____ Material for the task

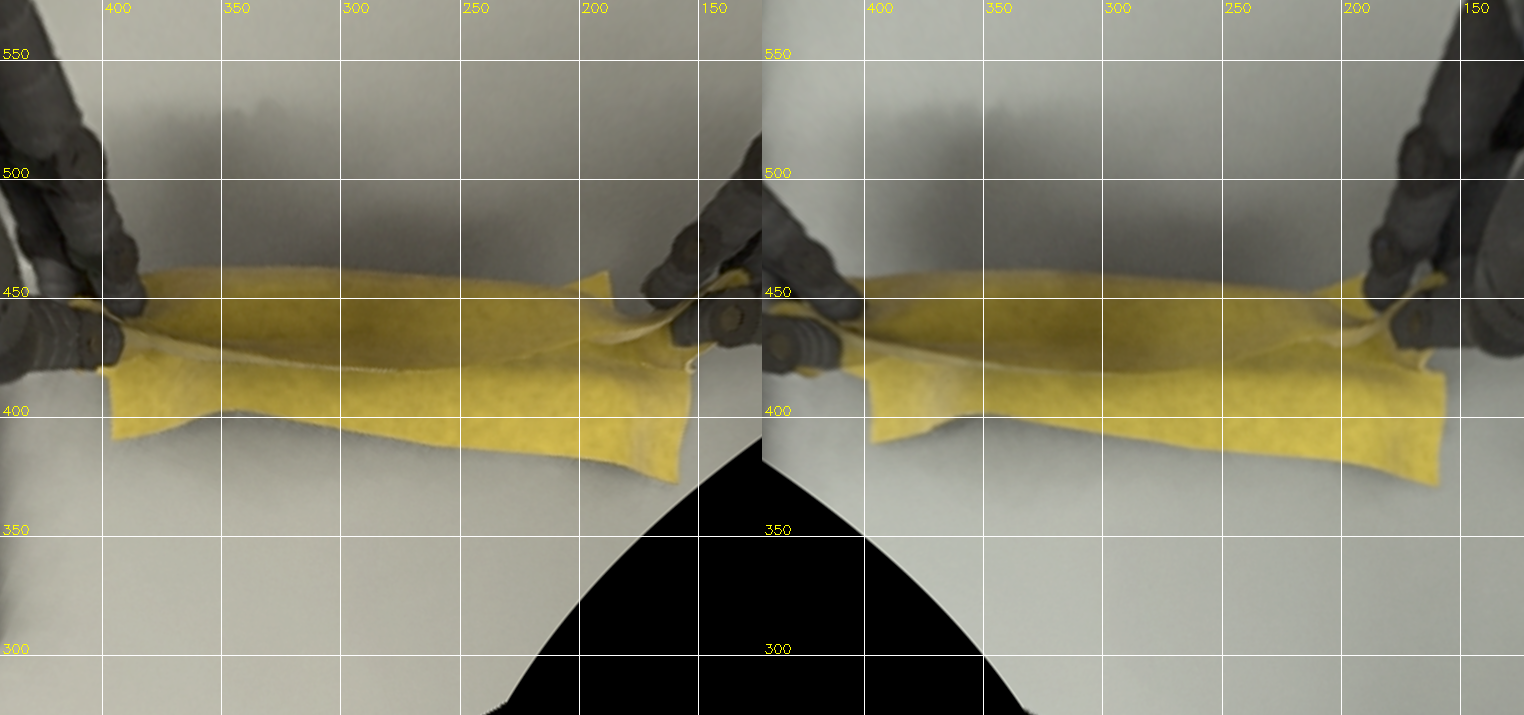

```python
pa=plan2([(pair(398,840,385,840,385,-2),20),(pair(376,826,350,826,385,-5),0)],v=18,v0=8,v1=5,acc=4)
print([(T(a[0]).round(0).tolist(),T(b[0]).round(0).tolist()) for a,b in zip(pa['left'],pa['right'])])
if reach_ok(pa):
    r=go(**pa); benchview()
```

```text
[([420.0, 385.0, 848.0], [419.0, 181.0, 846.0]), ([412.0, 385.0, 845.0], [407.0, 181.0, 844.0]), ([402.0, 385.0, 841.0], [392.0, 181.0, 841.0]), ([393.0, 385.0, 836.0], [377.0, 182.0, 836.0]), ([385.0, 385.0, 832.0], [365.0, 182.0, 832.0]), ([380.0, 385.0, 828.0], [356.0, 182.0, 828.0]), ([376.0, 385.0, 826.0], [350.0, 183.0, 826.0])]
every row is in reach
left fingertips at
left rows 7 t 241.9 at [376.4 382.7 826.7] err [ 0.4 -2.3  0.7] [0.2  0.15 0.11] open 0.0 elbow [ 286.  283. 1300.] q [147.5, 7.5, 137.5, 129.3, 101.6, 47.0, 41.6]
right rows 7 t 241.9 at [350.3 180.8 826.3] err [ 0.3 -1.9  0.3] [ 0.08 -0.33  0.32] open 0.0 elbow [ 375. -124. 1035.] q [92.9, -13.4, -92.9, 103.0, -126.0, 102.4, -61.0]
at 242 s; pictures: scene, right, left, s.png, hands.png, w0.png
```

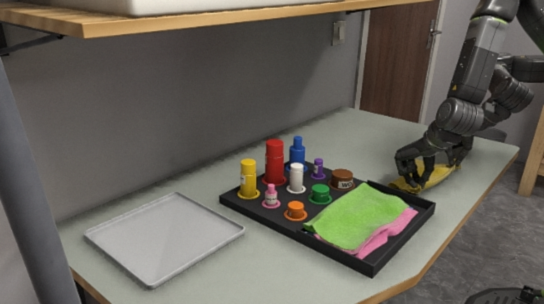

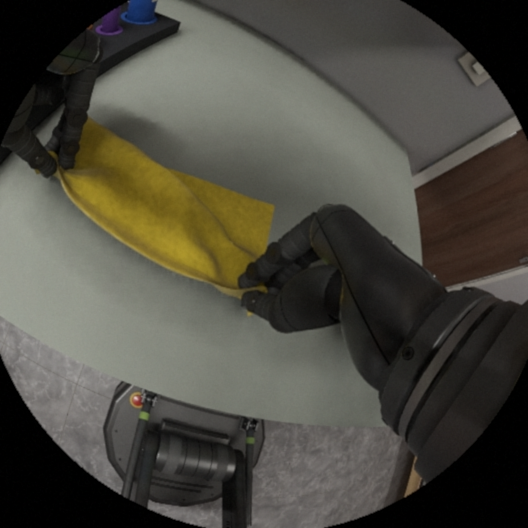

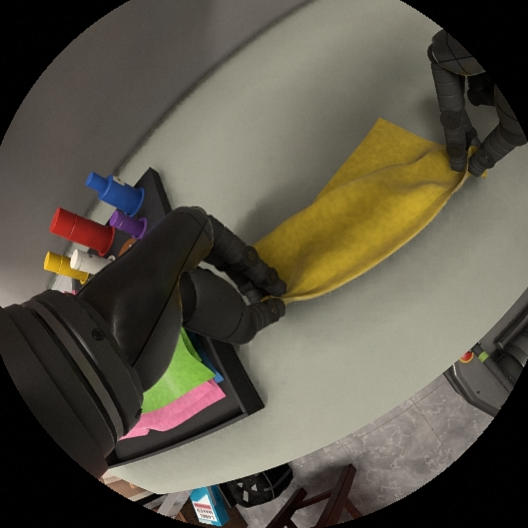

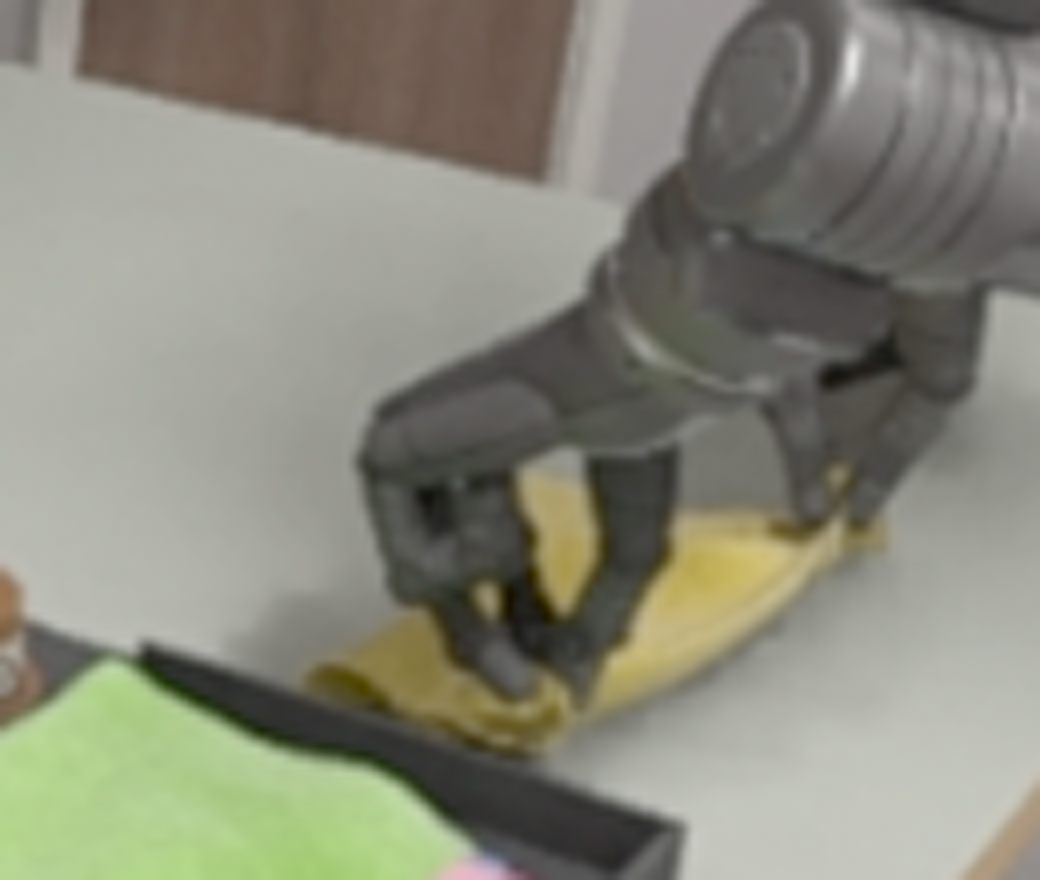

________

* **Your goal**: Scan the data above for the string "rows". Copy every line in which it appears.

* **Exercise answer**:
left rows 7 t 241.9 at [376.4 382.7 826.7] err [ 0.4 -2.3  0.7] [0.2  0.15 0.11] open 0.0 elbow [ 286.  283. 1300.] q [147.5, 7.5, 137.5, 129.3, 101.6, 47.0, 41.6]
right rows 7 t 241.9 at [350.3 180.8 826.3] err [ 0.3 -1.9  0.3] [ 0.08 -0.33  0.32] open 0.0 elbow [ 375. -124. 1035.] q [92.9, -13.4, -92.9, 103.0, -126.0, 102.4, -61.0]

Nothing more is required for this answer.